Now I understood Dabbo’s drawings. How many days and weeks and months and years he had stood on that spot I would never know, but it was clear that he had been obsessed by the mountain and had tried in every way he could to know it. The swirls and dots that covered so many pages were his efforts to represent the changing moods of the vaporous mass. What I didn’t know, and couldn’t begin to guess, was what he had encountered there when he went in to find his beguiler, and why he had never again mustered the courage to return.

I rested for a while, huddled on the raised slab that must once have been Dabbo’s bed. There was no sign of any kind of occupancy; no blankets or provisions, no fuel or ashes. He had not been here for more than twelve years, I knew that, but even so I would have expected to find some traces of his existence. It was as though he had never been.

As my body became rested, my mind began to grow active again and I wondered how he had got down the cliff face.
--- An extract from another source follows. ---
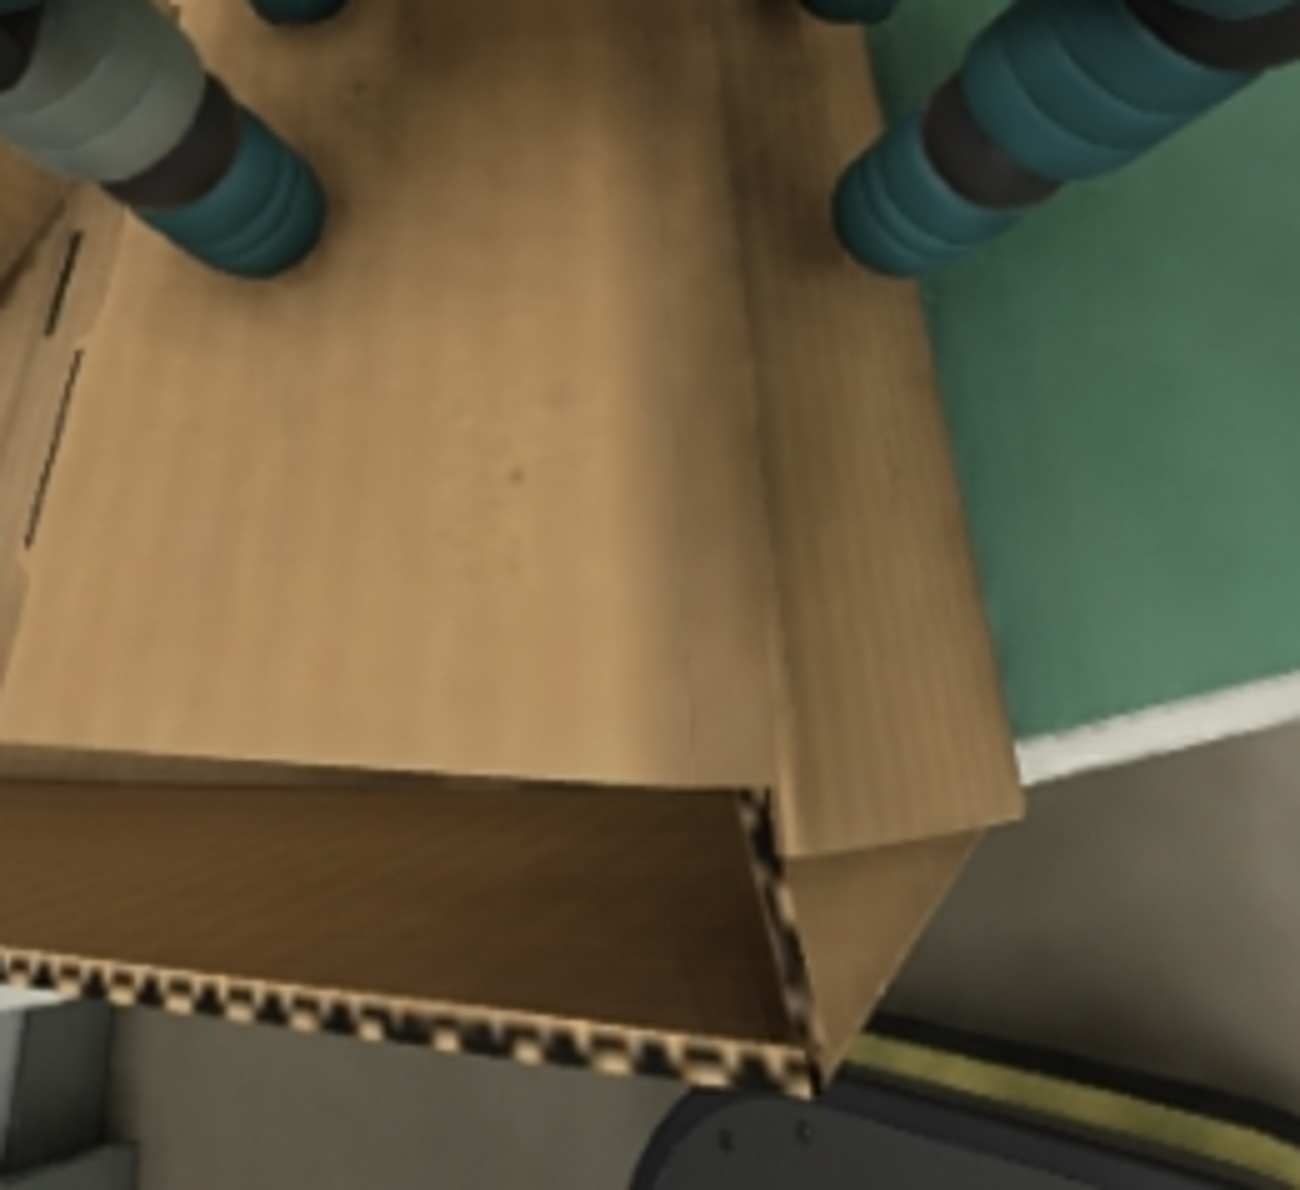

I went back to the window and searched left and right along the rock wall, but I couldn’t see any sign of a path. I noticed, that although the bottom of the crater was well below the snow line and strewn with a jumble of grey stones, there appeared to be snow beneath the cloud mountain, shining white all around the shifting, dreaming skirts. It was a strange discovery, but not one that concerned me. And it certainly wouldn’t have been the cold that had prevented Dabbo from returning to it. If he could survive up here in this shack, he could survive anywhere.

I ate a couple of my nuts and set out soon afterwards to explore the rim of the crater, grabbing a handful of snow here and there as I went to slake my thirst. That excursion turned out to be a lot more difficult than I had expected. The snow had been blown into dangerous cornices all along the lip of the crater, and several times I found myself sinking into deep drifts which gave no warning of their existence. The shawl kept me warm, but I was making very little progress, and was aware of the constant danger of wandering too close to the edge and taking an overhanging snow-drift plunging with me to the bottom of the cliff.